Adapted from Abdulazim et al. [50]

Standardized DCI monitoring protocol. The standardized monitoring protocol includes thorough neurological examinations every 2–4 h by dedicated neurocritical care staff in combination with a CT perfusion screening protocol. CT perfusion measurements are considered 6–12 h after aneurysm treatment, on day 3 or 4 as well as days 9–11 after aSAH, or in case of clinical features of DCI. DSAs are considered on admission and on days 6–9 after aSAH ictus and in case of clinical deterioration from DCI or CT perfusion deficits.
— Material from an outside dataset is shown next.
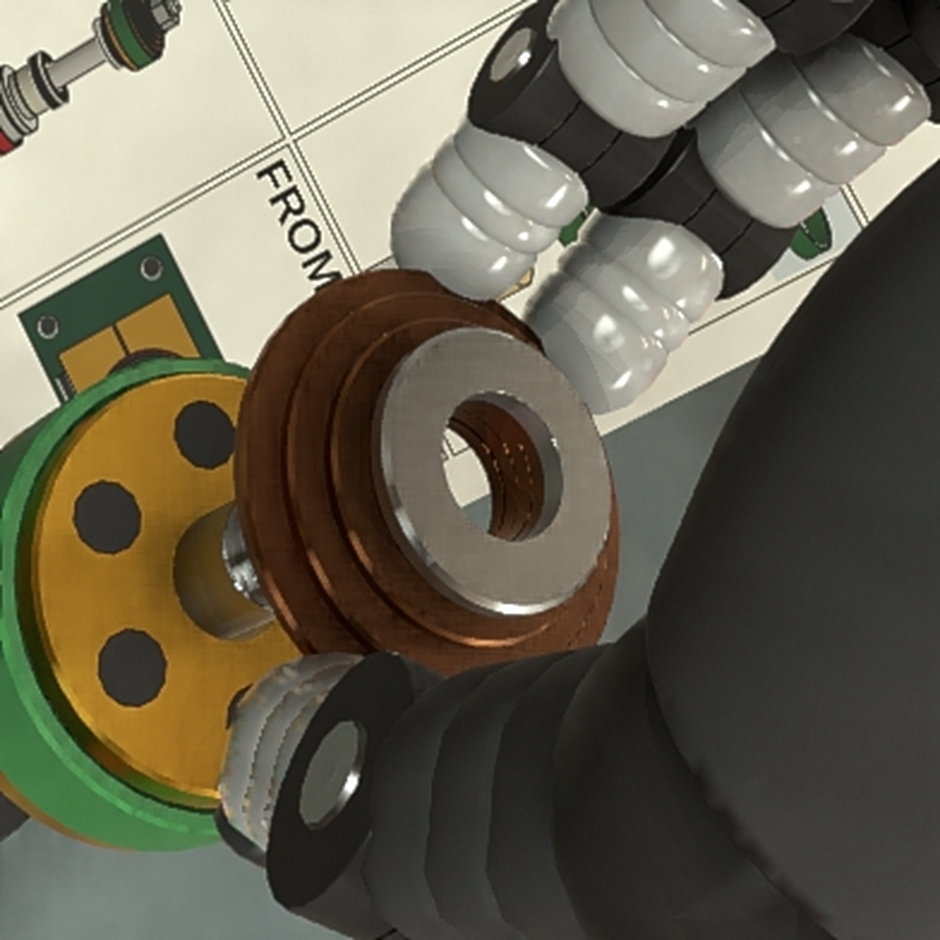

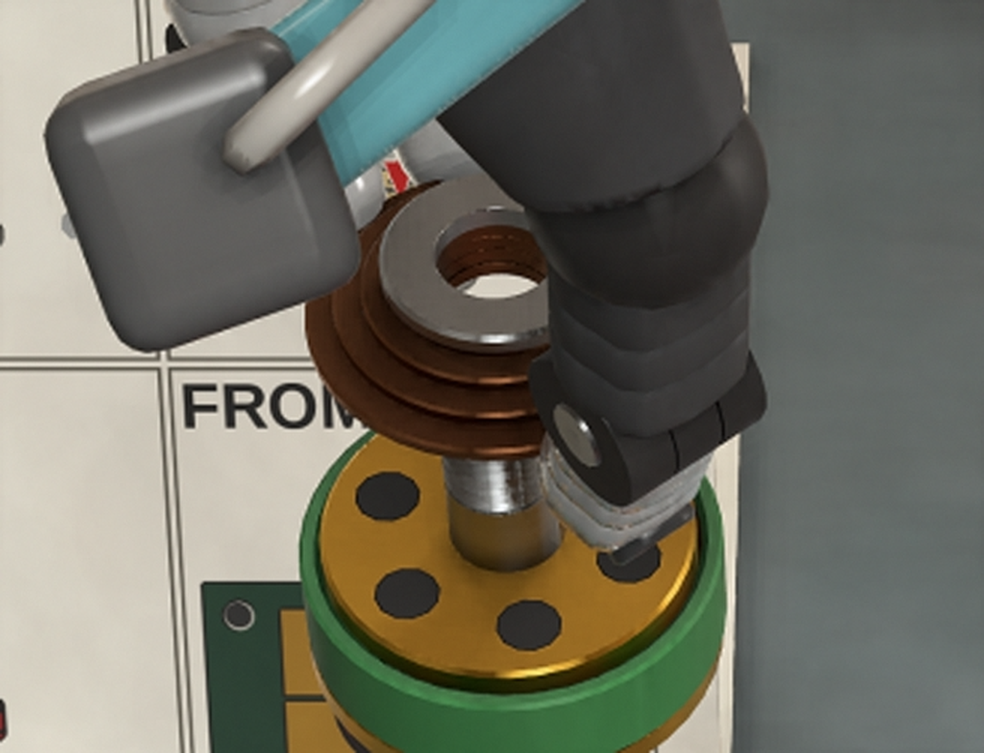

CCT cranial computed tomography, CTA computed tomography angiography, CTP computed tomography perfusion, DSA digital subtraction angiography, Neuro exam neurological examination every 2 h, SAH subarachnoid hemorrhage.

Conclusions and Future Directions

The improving understanding on the pathogenesis of DCI has shifted the diagnostic and therapeutic target away from the macrovasculature toward the microvasculature and other mechanisms, including cortical spreading depolarization and inflammation. This underscores the need for incorporating existing modalities and developing new methods to evaluate brain perfusion, brain metabolism, and overall brain function more accurately and also more globally. Multimodality monitoring is advisable in comatose patients, but serial neurological examinations remain the mainstay of diagnosis of DCI in most patients with aSAH.

The lack of evidence for triggers of intervention and for interventions per se underlines the need for further studies addressing these pivotal topics. In this context and in view of the significant variability in practice, a cluster randomized clinical trial may provide more robust data.